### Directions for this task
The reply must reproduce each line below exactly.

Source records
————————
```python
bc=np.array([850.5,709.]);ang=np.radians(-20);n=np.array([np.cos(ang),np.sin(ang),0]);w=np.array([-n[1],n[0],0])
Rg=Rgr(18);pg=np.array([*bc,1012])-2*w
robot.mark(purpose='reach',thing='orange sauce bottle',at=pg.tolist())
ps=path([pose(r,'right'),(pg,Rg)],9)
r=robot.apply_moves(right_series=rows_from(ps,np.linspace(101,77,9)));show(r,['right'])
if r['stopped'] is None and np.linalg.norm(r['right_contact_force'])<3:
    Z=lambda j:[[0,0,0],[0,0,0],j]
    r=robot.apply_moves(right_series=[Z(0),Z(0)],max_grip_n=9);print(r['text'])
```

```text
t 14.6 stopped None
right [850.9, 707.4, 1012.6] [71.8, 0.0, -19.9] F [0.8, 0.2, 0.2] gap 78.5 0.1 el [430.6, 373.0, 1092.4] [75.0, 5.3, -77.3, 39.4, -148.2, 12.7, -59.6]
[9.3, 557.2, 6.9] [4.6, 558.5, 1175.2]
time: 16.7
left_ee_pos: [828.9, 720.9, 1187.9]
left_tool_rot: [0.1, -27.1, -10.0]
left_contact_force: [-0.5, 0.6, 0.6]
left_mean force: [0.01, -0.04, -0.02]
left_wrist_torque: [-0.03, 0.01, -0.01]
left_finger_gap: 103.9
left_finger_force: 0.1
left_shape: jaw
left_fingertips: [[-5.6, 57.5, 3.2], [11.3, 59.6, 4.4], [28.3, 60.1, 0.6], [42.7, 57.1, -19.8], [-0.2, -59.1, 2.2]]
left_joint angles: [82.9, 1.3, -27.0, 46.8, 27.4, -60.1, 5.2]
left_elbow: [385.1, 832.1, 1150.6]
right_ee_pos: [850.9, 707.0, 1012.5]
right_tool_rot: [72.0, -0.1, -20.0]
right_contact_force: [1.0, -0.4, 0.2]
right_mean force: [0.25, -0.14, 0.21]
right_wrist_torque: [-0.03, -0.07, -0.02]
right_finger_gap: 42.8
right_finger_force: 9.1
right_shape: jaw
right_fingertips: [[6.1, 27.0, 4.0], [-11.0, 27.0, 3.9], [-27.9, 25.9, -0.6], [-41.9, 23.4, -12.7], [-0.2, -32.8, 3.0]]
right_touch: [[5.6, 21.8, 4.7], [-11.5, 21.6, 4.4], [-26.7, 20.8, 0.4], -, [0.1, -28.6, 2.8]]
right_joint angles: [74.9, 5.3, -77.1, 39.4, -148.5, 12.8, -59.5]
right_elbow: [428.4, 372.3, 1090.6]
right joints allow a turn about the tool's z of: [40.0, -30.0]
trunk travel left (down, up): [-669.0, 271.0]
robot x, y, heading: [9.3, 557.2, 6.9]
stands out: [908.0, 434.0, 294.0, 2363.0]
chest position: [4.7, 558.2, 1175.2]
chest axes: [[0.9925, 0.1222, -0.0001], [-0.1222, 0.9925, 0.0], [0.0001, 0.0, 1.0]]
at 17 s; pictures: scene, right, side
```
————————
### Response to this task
```python
bc=np.array([850.5,709.]);ang=np.radians(-20);n=np.array([np.cos(ang),np.sin(ang),0]);w=np.array([-n[1],n[0],0])
Rg=Rgr(18);pg=np.array([*bc,1012])-2*w
robot.mark(purpose='reach',thing='orange sauce bottle',at=pg.tolist())
ps=path([pose(r,'right'),(pg,Rg)],9)
r=robot.apply_moves(right_series=rows_from(ps,np.linspace(101,77,9)));show(r,['right'])
if r['stopped'] is None and np.linalg.norm(r['right_contact_force'])<3:
    Z=lambda j:[[0,0,0],[0,0,0],j]
    r=robot.apply_moves(right_series=[Z(0),Z(0)],max_grip_n=9);print(r['text'])
```

```text
t 14.6 stopped None
right [850.9, 707.4, 1012.6] [71.8, 0.0, -19.9] F [0.8, 0.2, 0.2] gap 78.5 0.1 el [430.6, 373.0, 1092.4] [75.0, 5.3, -77.3, 39.4, -148.2, 12.7, -59.6]
[9.3, 557.2, 6.9] [4.6, 558.5, 1175.2]
time: 16.7
left_ee_pos: [828.9, 720.9, 1187.9]
left_tool_rot: [0.1, -27.1, -10.0]
left_contact_force: [-0.5, 0.6, 0.6]
left_mean force: [0.01, -0.04, -0.02]
left_wrist_torque: [-0.03, 0.01, -0.01]
left_finger_gap: 103.9
left_finger_force: 0.1
left_shape: jaw
left_fingertips: [[-5.6, 57.5, 3.2], [11.3, 59.6, 4.4], [28.3, 60.1, 0.6], [42.7, 57.1, -19.8], [-0.2, -59.1, 2.2]]
left_joint angles: [82.9, 1.3, -27.0, 46.8, 27.4, -60.1, 5.2]
left_elbow: [385.1, 832.1, 1150.6]
right_ee_pos: [850.9, 707.0, 1012.5]
right_tool_rot: [72.0, -0.1, -20.0]
right_contact_force: [1.0, -0.4, 0.2]
right_mean force: [0.25, -0.14, 0.21]
right_wrist_torque: [-0.03, -0.07, -0.02]
right_finger_gap: 42.8
right_finger_force: 9.1
right_shape: jaw
right_fingertips: [[6.1, 27.0, 4.0], [-11.0, 27.0, 3.9], [-27.9, 25.9, -0.6], [-41.9, 23.4, -12.7], [-0.2, -32.8, 3.0]]
right_touch: [[5.6, 21.8, 4.7], [-11.5, 21.6, 4.4], [-26.7, 20.8, 0.4], -, [0.1, -28.6, 2.8]]
right_joint angles: [74.9, 5.3, -77.1, 39.4, -148.5, 12.8, -59.5]
right_elbow: [428.4, 372.3, 1090.6]
right joints allow a turn about the tool's z of: [40.0, -30.0]
trunk travel left (down, up): [-669.0, 271.0]
robot x, y, heading: [9.3, 557.2, 6.9]
stands out: [908.0, 434.0, 294.0, 2363.0]
chest position: [4.7, 558.2, 1175.2]
chest axes: [[0.9925, 0.1222, -0.0001], [-0.1222, 0.9925, 0.0], [0.0001, 0.0, 1.0]]
at 17 s; pictures: scene, right, side
```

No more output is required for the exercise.